実際、ピノコみたいな生い立ちの人間はいないにしても、諸般の事情で、いわゆる「普通の身体じゃない」人は少なからずいます。そういう人たちは、どこまで「普通の生活」が望めるのか,そんなことを考え始めたらドツボにはまりました。


いやね、子どものころの自分と少し重なるんですよ。
例えば、心臓に欠陥があるので、運動系の部活に入れない。持久走をすればどうしたって最後から×番目になる。鬼ごっこをすると鬼ばっかり。(もちろん鬼から抜け出そうと、知恵はしぼりましたとも)もちろん、走れるだけマシなのは充分わかっていましたが、その頃から自分の「普通」と他人の「普通」は違うと肌身で感じていました。その一方で、運動部で活躍している友達なんか見ると、まるで彼女が手の届かない世界にいるような気がしたり。

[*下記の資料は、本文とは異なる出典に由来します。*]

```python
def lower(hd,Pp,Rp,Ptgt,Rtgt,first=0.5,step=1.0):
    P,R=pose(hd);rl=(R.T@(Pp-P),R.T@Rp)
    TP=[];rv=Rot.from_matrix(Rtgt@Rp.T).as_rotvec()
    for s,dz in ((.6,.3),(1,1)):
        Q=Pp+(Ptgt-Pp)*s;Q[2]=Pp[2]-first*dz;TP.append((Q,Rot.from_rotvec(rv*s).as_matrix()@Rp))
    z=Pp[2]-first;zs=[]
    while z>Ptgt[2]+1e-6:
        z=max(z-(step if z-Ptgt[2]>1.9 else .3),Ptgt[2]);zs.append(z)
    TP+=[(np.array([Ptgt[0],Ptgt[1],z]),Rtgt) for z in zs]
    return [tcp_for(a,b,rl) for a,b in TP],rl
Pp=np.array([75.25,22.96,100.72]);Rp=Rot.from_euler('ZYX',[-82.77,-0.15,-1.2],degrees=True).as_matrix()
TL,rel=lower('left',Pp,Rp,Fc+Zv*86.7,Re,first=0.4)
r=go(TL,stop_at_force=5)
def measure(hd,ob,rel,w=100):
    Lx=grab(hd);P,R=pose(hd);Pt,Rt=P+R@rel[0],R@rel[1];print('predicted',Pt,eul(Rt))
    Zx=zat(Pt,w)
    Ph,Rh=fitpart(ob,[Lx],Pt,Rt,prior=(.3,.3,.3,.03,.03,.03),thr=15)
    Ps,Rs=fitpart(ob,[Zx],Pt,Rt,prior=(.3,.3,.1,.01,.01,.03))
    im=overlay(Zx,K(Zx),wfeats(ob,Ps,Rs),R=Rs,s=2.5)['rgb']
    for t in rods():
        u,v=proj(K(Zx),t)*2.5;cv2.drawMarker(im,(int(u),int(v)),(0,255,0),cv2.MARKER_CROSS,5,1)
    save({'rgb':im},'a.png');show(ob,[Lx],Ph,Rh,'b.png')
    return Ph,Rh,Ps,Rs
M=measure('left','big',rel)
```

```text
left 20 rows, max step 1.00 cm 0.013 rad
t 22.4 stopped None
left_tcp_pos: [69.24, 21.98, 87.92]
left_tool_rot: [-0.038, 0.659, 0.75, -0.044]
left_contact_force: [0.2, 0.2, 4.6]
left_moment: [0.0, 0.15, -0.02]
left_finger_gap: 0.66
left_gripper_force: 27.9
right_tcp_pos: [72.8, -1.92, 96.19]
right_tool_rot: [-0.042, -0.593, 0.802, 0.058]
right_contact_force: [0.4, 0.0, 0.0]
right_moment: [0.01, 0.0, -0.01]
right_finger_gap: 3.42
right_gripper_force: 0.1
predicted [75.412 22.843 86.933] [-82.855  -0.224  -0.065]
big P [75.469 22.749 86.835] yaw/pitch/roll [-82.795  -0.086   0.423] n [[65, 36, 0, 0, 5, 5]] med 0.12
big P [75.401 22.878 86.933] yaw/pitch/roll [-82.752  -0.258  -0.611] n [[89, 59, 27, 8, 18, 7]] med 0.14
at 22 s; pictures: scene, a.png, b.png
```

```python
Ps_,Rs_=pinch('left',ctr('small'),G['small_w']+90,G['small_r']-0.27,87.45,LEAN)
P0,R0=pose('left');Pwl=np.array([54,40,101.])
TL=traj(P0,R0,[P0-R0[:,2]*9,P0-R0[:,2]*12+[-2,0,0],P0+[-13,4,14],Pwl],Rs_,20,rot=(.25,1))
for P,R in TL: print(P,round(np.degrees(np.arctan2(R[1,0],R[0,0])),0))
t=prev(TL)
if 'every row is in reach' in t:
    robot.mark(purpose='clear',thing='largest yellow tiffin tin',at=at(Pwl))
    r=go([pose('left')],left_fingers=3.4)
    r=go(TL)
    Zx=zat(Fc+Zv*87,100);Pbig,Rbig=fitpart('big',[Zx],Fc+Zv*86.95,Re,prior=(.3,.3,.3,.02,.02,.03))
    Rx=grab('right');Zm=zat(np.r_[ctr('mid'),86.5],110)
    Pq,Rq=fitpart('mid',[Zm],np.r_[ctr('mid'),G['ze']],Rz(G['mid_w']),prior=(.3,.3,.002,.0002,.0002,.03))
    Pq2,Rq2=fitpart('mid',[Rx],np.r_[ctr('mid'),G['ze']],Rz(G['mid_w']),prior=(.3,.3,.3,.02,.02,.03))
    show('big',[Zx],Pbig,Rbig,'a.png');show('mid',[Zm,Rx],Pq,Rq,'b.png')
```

だから、ピノコが女子高生に憧れる気持ちの底にはきっと複雑なものが流れているんだろうなと、妄想してしまいました。
同時に、写楽兄弟が「ピノコちゃんだって普通の生活をしていいはずだ」というくだりは、なんか健常者の驕りみたいなものを感じたりして。彼らは自分の生活をスタンダードにして物を考えているから、ハンディを持った人を見る時に、どうしても視線が上から下へと見下ろす形になるんですよ。
たぶん、BJもこの、善意に隠れた見下す視線を感じていたのではないかなーと思います。というか、感じていたことを希望します。その一方で、ピノコが普通の女の子の生活に憧れる気持ちもよくわかっていたんでしょう。だからこそ、あの法外な受験料。

アニメでは、ピノコが月に一回、1時間だけの授業で満足するという終わり方になっていました。幸せの形は人それぞれってことですね。